Larkins next asserts that Wilkinson's failure to follow Ohio Adm. Code 5120-9-09(M) rendered the Rules Infraction Board proceedings illegal and void. Larkins cites Cobb v. Cobb (1959), 112 Ohio App. 19, 15 O.O.2d 343, 174 N.E.2d 290, in support of this contention. But Cobb relied on our decision in State ex rel. Smith v. Barnell (1924), 109 Ohio St. 246, 142 N.E.611. In Smith, 109 Ohio St. at 258, 142 N.E. at 614, we noted that seemingly mandatory time limitations "imposed merely with a view to the prompt and orderly conduct of business, are directory and not mandatory." Based on Smith, 109 Ohio St. at 259-260, 142 N.E. at 614-615, the thirty-day period specified in Ohio Adm. Code 5120-9-09(M) is not tantamount to a jurisdictional requirement because a full consideration of an appeal might take more than thirty days. Prison regulations like Ohio Adm. Code 5120-9-09(M) are primarily designed to guide correctional officials in prison administration rather than to confer rights on inmates. [ Sandin v. Conner (1995), 515 U.S. 472] at 481-482, 115 S.Ct. at 2299, 132 L.Ed.2d at 428.

(Emphasis sic.)

{¶ 31} Even if it could be successfully argued that Ohio Adm. Code 5120-9-31 provides a clear legal right to a written response to the filing of an appeal or original grievance within a reasonable period of time, relator's claim to any such right is now moot because he has now been afforded the written responses to the appeals and original grievances actually received by the office of chief inspector.

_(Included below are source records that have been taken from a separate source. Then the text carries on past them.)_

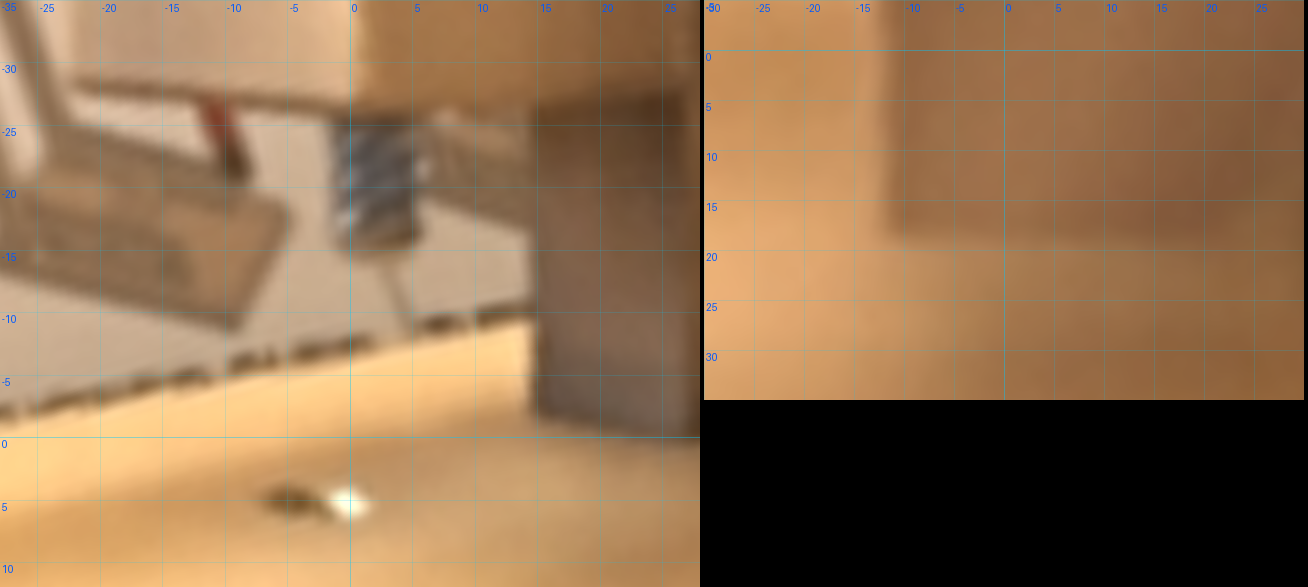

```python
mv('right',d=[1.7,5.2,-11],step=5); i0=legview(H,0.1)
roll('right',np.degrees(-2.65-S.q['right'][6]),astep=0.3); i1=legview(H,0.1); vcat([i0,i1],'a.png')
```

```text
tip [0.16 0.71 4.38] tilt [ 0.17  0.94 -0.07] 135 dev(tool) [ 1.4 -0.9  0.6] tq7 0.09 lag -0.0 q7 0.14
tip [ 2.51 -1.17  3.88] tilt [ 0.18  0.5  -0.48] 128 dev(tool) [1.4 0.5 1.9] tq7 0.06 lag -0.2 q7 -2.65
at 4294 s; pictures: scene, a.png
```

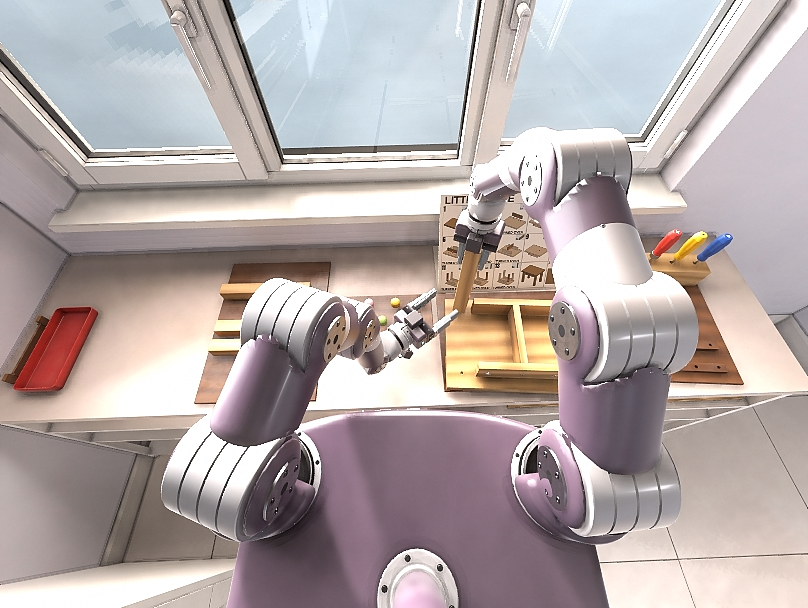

{¶ 32} A genuine issue of material fact under Civ. R. 56 is not created by relator's averment that, on or about January 20, 2009, he "mailed" to the office of chief inspector a grievance appeal identified as "Ex 2" attached to the complaint.

{¶ 33} As earlier noted, in his affidavit, respondent avers that the "records" of his office indicate that the appeal identified by relator as "Ex 2" was not presented to his office and that "therefore no decision could be rendered."

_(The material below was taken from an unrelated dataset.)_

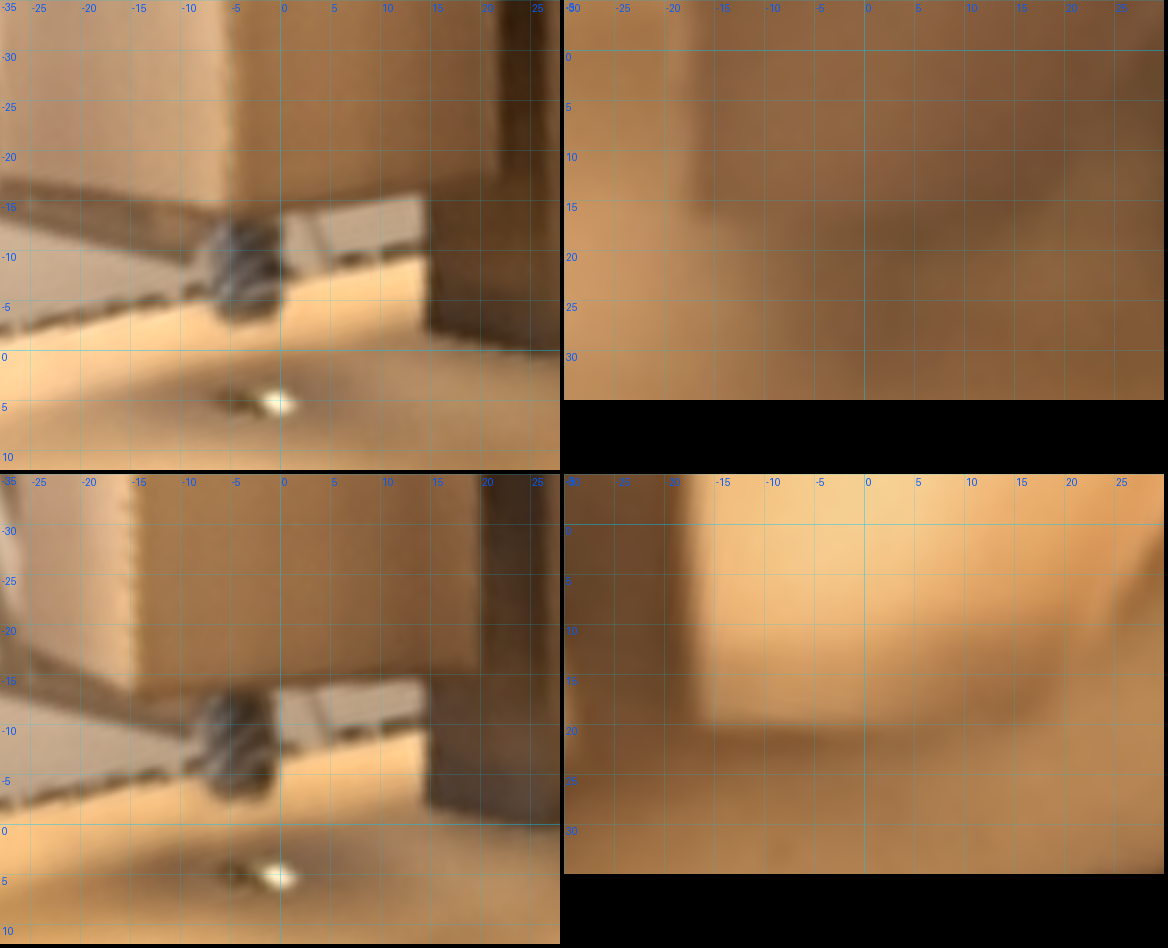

{¶ 34} As earlier noted, in his affidavit, relator claims that, because respondent was served a copy of the complaint at the time of the filing of this action, that service can substitute for the requirement under Ohio Adm. Code 5120-9-31(K)(3) that an inmate's appeal "must then be filed to the office of the chief inspector." Relator is incorrect. The rule does not permit the filing of a grievance appeal via the service of a complaint at the filing of a mandamus action.

{¶ 35} Relator's averment that he "mailed" the grievance appeal to the office of chief inspector does not, by itself, create a genuine issue of material fact with respect to respondent's averment that the records of the office of chief inspector indicate that the appeal was not presented to that office. There is no real dispute here that, in fact, the records of the office of chief inspector indicate that the appeal was never received by the office of chief inspector.

{¶ 36} Thus, respondent correctly concludes that, under the rule, no duty to provide a written response to the alleged appeal ever arose.

{¶ 37} Accordingly, for all the above reasons, it is the magistrate's decision that this court grant respondent's motion for summary judgment. It is further the magistrate's decision that this court deny relator's motion for summary judgment.

NOTICE TO THE PARTIES

Civ. R. 53(D)(3)(a)(iii) provides that a party shall not assign as error on appeal the court's adoption of any factual finding or legal conclusion, whether or not specifically designated as a finding of fact or conclusion of law under Civ. R. 53(D)(3)(a)(ii), unless the party timely and specifically objects to that factual finding or legal conclusion as required by Civ. R. 53(D)(3)(b).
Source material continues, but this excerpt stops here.